Bible fears that as a result, they’ll be harassed and end up facing trumped-up or inflated charges, whereby the adolescent shenanigans for which most kids receive groundings become for them a criminal record identifying them as gang members. Among the crimes the statute says can help establish a “pattern of criminal street gang activity” is third-degree malicious mischief, which was likely included to apply to gang graffiti, but which Bible notes can apply to something as small as deliberately stomping on a flower bed or scribbling a profanity on a stop sign.

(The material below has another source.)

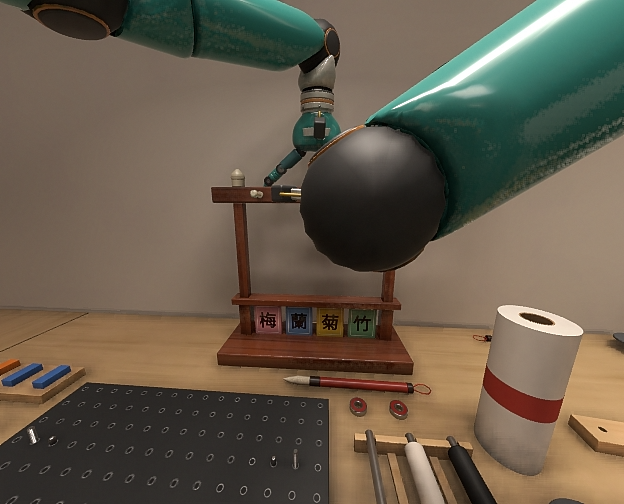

The civil injunctions present a more immediate constitutional issue: whether the government, regardless of the procedural protections it provides, can prevent gang members from associating with one another for lawful purposes. “If someone has been convicted of gang-related activities, the government has more ability to restrict these individuals’ freedom of association,” writes Erwin Chemerinsky, a constitutional law professor at Duke University Law School. “But it certainly cannot restrict others’ ability to associate with them. I think there is still a strong argument that [2712] is too broad. I think that the law could provide for an injunction to keep them from associating for gang-related activity, but not for other purposes.”

Bible takes the critique further, arguing that “it’s a short step towards defining political activity as subversive. Under our Constitution, being a member of an organization is not illegal. Criminal activity is illegal.”

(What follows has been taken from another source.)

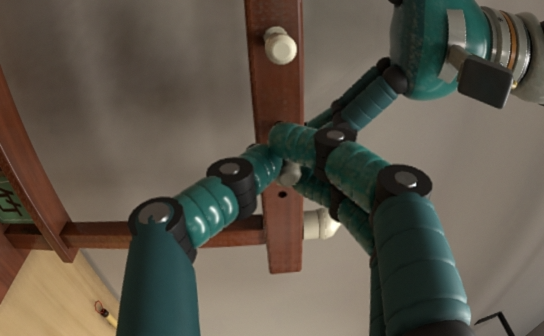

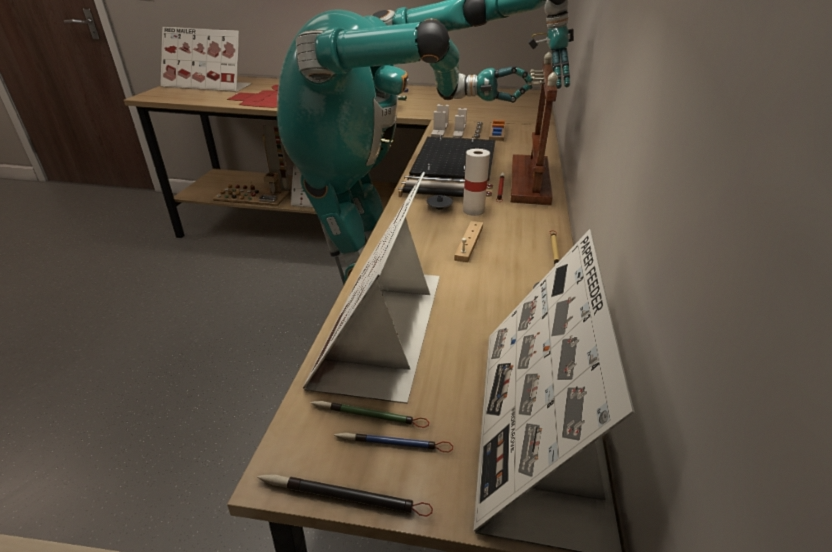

Finally, 2712’s critics fault the bill’s distribution of social and law-enforcement programs, noting that the original $10 million earmark for social programs has been removed, while $3 million for law-enforcement programs remains intact.

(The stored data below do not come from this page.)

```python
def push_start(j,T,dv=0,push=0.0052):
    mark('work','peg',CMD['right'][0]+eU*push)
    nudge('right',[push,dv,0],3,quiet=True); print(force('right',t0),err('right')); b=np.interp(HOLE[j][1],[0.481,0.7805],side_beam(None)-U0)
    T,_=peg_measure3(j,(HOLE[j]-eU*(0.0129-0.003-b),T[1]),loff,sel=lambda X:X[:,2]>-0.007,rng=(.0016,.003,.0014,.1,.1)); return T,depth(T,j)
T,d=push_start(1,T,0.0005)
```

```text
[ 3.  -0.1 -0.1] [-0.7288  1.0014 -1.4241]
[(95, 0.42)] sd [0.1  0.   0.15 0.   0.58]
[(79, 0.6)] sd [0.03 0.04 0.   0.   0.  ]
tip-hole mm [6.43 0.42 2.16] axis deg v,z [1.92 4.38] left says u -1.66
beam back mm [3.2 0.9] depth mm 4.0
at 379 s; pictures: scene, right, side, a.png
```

The ACLU shares the concerns of 2712’s opponents, and in fact challenged a similar statute in California, ultimately losing its argument in that state’s Supreme Court. Local ACLU spokesperson Doug Honig says that the organization generally opposes databases “because they can be used to harass individuals who are not involved in criminal activity but have been involved with a gang in the past, [or] who have simply associated with someone involved in a gang or alleged to be involved in a gang.”

“The emphasis has to be on employment, education, and prevention programs that address why people join and stay in gangs involved in criminal activities,” he adds, “and on focusing law enforcement efforts per se on dealing with the commission of crimes.”

As for the injunctions, Honig says: “A provision that bars associating with other gang members certainly can interfere with First Amendment rights, and the ACLU does not support such provisions.” He adds that injunctions “can be applied in a discriminatory manner against members of certain groups; that’s ethnic profiling.” Should the bill pass, he says, the ACLU will be monitoring its application for unconstitutional practices.

Nevertheless, the bill’s proponents regularly credit the ACLU for the bill’s civil liberty protections, and point to the organization’s neutrality as evidence that those provisions are sufficient. “Having the ACLU folks working with us on the task force was wise,” said Rep. Ross at Wednesday’s hearing. “Trying to make this bill designed to go after criminal behavior and nothing else—I think that their voice helped us go that route.” Similarly, Kline noted his pride that the bill’s authors “took [the ACLU] seriously, to the point where they’re no longer against this bill.”

The ACLU’s neutrality rubs some of its allies the wrong way. “There’s good cop and there’s bad cop,” says one ACLU member who wished to remain anonymous because of professional contact with the organization. “Sometimes it feels like the ACLU is playing good cop all the time. Its members and other organizations rely on them to play bad cop on these issues. That’s why I pay them my dues every year.”